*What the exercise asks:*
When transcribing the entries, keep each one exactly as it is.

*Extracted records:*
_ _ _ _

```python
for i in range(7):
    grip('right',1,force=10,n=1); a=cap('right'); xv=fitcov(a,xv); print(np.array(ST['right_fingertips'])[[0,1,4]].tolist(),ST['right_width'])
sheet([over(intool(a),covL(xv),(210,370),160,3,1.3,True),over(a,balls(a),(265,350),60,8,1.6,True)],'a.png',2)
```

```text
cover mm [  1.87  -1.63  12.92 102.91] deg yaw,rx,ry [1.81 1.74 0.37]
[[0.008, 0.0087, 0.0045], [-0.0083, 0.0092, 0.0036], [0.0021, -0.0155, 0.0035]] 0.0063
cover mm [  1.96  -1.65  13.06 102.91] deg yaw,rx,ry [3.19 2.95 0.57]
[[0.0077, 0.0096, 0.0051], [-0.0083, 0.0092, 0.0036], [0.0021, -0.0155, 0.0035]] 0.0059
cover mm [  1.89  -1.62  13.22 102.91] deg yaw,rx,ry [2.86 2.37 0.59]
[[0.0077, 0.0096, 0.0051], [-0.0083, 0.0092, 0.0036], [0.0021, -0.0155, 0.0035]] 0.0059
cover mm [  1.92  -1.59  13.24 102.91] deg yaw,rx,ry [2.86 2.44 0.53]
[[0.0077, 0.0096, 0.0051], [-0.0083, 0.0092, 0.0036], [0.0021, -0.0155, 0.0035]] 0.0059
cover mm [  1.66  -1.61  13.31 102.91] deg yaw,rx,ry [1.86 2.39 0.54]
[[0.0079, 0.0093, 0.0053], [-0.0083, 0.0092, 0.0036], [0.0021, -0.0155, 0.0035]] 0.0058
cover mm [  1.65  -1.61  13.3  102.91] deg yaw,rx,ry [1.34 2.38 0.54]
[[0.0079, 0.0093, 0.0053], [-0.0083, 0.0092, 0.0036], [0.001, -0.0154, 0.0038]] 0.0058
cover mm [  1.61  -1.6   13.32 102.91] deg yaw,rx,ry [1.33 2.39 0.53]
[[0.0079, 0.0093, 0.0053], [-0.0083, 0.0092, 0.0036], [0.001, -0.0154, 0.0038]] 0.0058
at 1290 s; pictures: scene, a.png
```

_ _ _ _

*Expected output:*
```python
for i in range(7):
    grip('right',1,force=10,n=1); a=cap('right'); xv=fitcov(a,xv); print(np.array(ST['right_fingertips'])[[0,1,4]].tolist(),ST['right_width'])
sheet([over(intool(a),covL(xv),(210,370),160,3,1.3,True),over(a,balls(a),(265,350),60,8,1.6,True)],'a.png',2)
```

```text
cover mm [  1.87  -1.63  12.92 102.91] deg yaw,rx,ry [1.81 1.74 0.37]
[[0.008, 0.0087, 0.0045], [-0.0083, 0.0092, 0.0036], [0.0021, -0.0155, 0.0035]] 0.0063
cover mm [  1.96  -1.65  13.06 102.91] deg yaw,rx,ry [3.19 2.95 0.57]
[[0.0077, 0.0096, 0.0051], [-0.0083, 0.0092, 0.0036], [0.0021, -0.0155, 0.0035]] 0.0059
cover mm [  1.89  -1.62  13.22 102.91] deg yaw,rx,ry [2.86 2.37 0.59]
[[0.0077, 0.0096, 0.0051], [-0.0083, 0.0092, 0.0036], [0.0021, -0.0155, 0.0035]] 0.0059
cover mm [  1.92  -1.59  13.24 102.91] deg yaw,rx,ry [2.86 2.44 0.53]
[[0.0077, 0.0096, 0.0051], [-0.0083, 0.0092, 0.0036], [0.0021, -0.0155, 0.0035]] 0.0059
cover mm [  1.66  -1.61  13.31 102.91] deg yaw,rx,ry [1.86 2.39 0.54]
[[0.0079, 0.0093, 0.0053], [-0.0083, 0.0092, 0.0036], [0.0021, -0.0155, 0.0035]] 0.0058
cover mm [  1.65  -1.61  13.3  102.91] deg yaw,rx,ry [1.34 2.38 0.54]
[[0.0079, 0.0093, 0.0053], [-0.0083, 0.0092, 0.0036], [0.001, -0.0154, 0.0038]] 0.0058
cover mm [  1.61  -1.6   13.32 102.91] deg yaw,rx,ry [1.33 2.39 0.53]
[[0.0079, 0.0093, 0.0053], [-0.0083, 0.0092, 0.0036], [0.001, -0.0154, 0.0038]] 0.0058
at 1290 s; pictures: scene, a.png
```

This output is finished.